内側眼瞼ヒダ(読み)ないそくがんけんヒダ(英語表記)epicanthal fold
plica palpebronasalis

改訂新版 世界大百科事典 「内側眼瞼ヒダ」の意味・わかりやすい解説

内側眼瞼ヒダ (ないそくがんけんヒダ)
epicanthal fold
plica palpebronasalis

上眼瞼(上まぶた)が内眼角(目頭)におおいかぶさった状態。アジア人、とくに北方グループの集団に多くみられ、モンゴロイドに特有のヒダという意味の蒙古ヒダMongolian foldという名称でも呼ばれる。涙嚢(るいのう)を寒気から保護する働きがあると考えられることから、寒冷適応の一つとされる。遺伝様式はよくわかっていない。幼少期に存在した内側眼瞼ヒダが、年齢とともに消失する場合が少なくない。
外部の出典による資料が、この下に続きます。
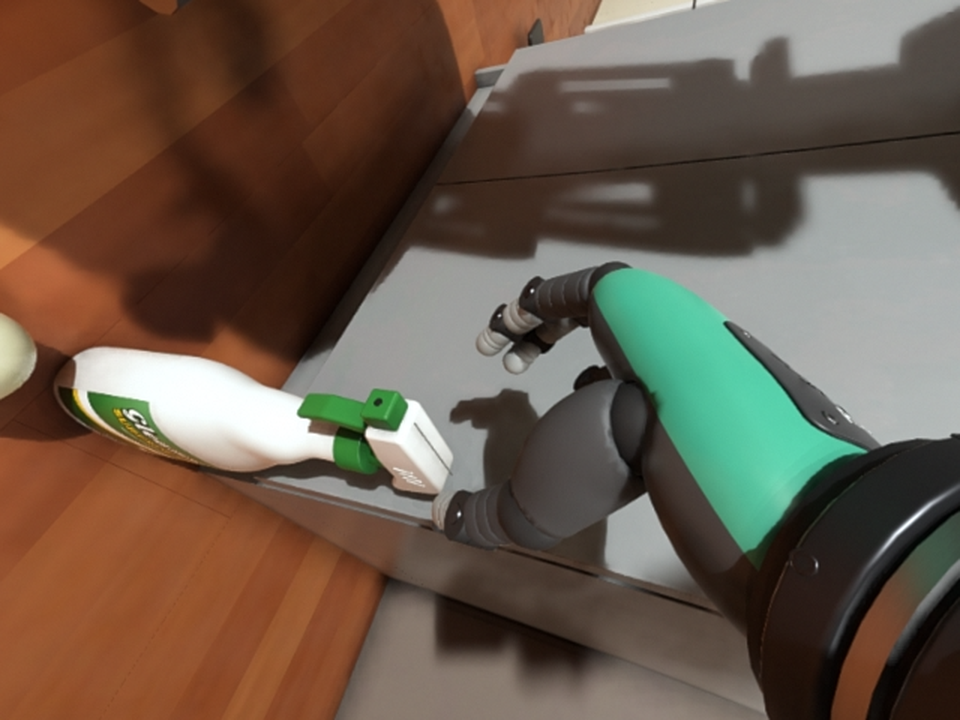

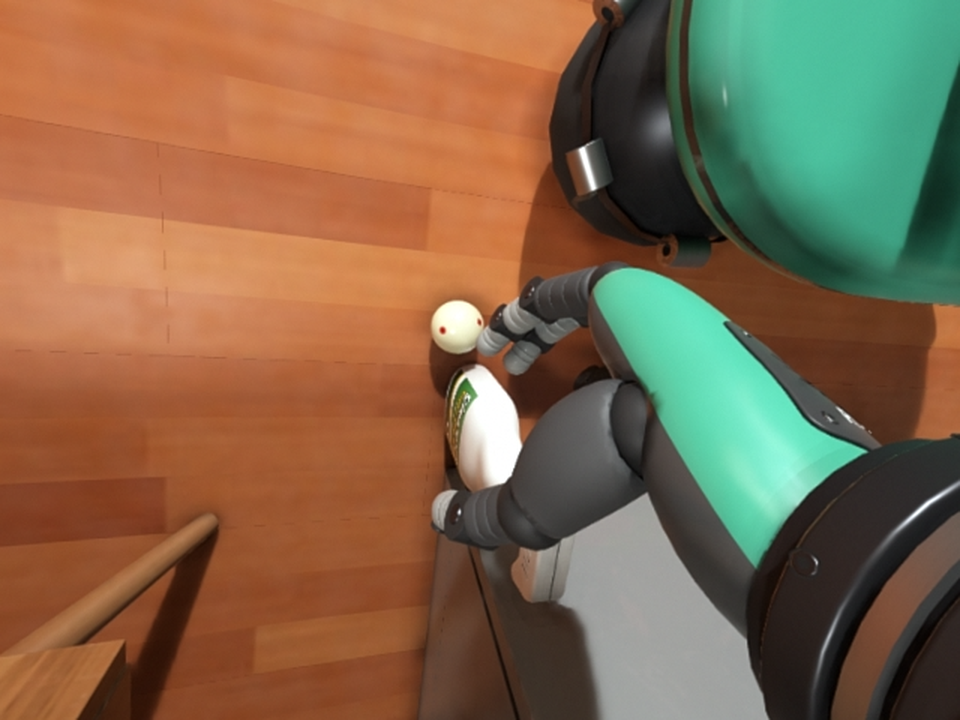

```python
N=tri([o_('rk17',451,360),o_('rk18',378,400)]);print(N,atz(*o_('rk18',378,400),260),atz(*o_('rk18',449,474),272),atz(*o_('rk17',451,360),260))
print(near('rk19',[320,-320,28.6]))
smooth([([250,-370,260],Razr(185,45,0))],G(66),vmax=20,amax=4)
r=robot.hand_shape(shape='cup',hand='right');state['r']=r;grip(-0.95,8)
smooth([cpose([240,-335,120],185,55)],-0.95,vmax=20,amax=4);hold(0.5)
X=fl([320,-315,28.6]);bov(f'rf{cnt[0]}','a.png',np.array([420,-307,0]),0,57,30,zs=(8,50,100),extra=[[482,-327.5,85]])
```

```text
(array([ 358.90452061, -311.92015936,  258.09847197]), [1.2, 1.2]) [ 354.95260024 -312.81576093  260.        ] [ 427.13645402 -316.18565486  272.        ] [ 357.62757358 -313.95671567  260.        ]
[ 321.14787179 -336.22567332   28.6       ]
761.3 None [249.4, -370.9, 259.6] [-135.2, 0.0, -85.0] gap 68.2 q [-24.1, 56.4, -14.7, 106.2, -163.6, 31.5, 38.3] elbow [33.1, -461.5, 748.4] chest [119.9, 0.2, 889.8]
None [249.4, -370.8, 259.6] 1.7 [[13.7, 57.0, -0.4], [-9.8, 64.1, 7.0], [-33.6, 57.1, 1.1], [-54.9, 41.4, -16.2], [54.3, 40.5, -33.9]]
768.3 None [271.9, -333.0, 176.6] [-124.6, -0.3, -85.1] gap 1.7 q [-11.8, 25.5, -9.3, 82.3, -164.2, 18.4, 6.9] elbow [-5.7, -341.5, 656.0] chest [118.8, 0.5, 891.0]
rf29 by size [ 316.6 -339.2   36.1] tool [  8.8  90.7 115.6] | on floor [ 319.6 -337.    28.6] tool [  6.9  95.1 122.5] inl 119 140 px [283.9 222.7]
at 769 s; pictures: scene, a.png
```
アジア人以外の成人にはほとんど出現しないが、小児には数%から30%程度出現する。また、ダウン症の患者にも出現する。

 出現頻度は、中国人では小児、成人ともほぼ100%と報告されており、東北アジアの集団で高く、東南アジアの集団やアメリカ大陸先住民では低い傾向がみられる。日本列島における成人の頻度は、近畿地方で47.7%と高く、北に向かって減少し、北海道アイヌでは18.9%と最も低い。